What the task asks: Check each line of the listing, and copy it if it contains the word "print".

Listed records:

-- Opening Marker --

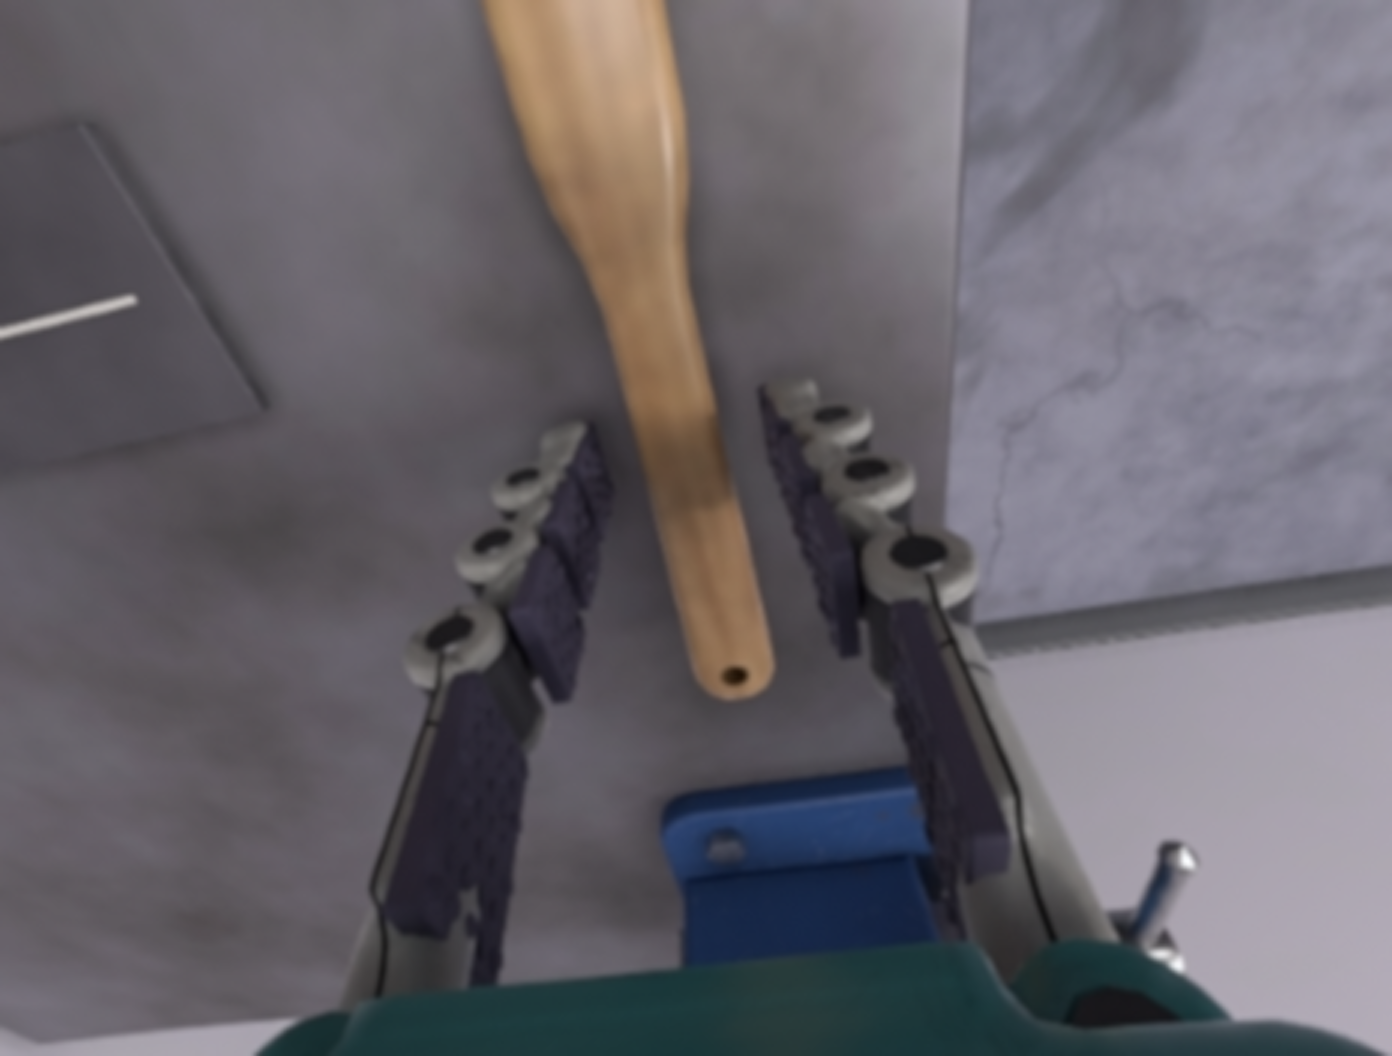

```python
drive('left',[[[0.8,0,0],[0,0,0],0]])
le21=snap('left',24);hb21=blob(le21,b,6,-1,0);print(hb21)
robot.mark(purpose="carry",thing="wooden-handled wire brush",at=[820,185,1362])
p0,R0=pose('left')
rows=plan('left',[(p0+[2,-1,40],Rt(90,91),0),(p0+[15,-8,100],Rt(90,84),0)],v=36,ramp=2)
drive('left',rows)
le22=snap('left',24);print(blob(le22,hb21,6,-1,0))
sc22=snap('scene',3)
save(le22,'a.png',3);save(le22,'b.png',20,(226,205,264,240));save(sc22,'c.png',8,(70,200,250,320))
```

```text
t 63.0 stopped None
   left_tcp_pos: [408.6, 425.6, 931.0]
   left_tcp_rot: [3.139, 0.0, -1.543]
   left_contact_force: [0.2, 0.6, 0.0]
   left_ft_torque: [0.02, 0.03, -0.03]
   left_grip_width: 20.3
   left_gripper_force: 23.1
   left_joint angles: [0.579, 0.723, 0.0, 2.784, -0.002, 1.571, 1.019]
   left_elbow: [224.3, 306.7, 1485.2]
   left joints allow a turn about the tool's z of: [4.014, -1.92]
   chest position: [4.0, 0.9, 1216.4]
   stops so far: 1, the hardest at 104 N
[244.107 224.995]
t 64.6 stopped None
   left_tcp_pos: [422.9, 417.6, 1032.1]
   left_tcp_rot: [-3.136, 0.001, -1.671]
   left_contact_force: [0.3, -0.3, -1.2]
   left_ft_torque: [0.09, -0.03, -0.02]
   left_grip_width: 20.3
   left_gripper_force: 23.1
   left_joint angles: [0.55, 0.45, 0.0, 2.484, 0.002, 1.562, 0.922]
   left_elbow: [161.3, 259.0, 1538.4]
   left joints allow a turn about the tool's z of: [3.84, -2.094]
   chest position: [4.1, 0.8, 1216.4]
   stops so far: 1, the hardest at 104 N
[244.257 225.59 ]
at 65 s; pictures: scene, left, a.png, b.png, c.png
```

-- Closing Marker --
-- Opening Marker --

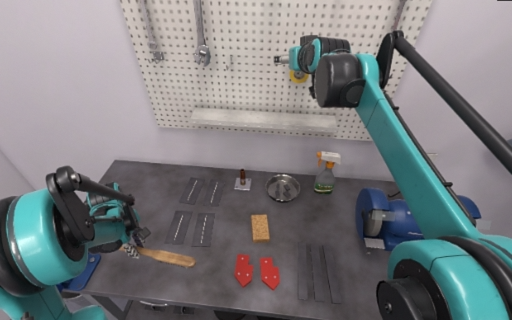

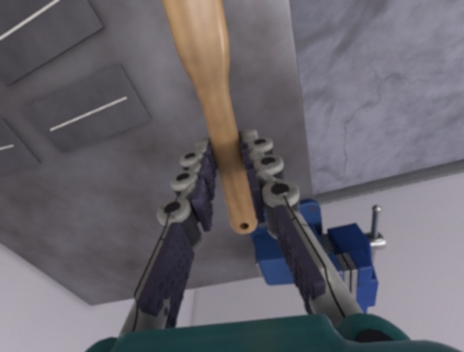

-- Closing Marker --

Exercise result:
le21=snap('left',24);hb21=blob(le21,b,6,-1,0);print(hb21)
le22=snap('left',24);print(blob(le22,hb21,6,-1,0))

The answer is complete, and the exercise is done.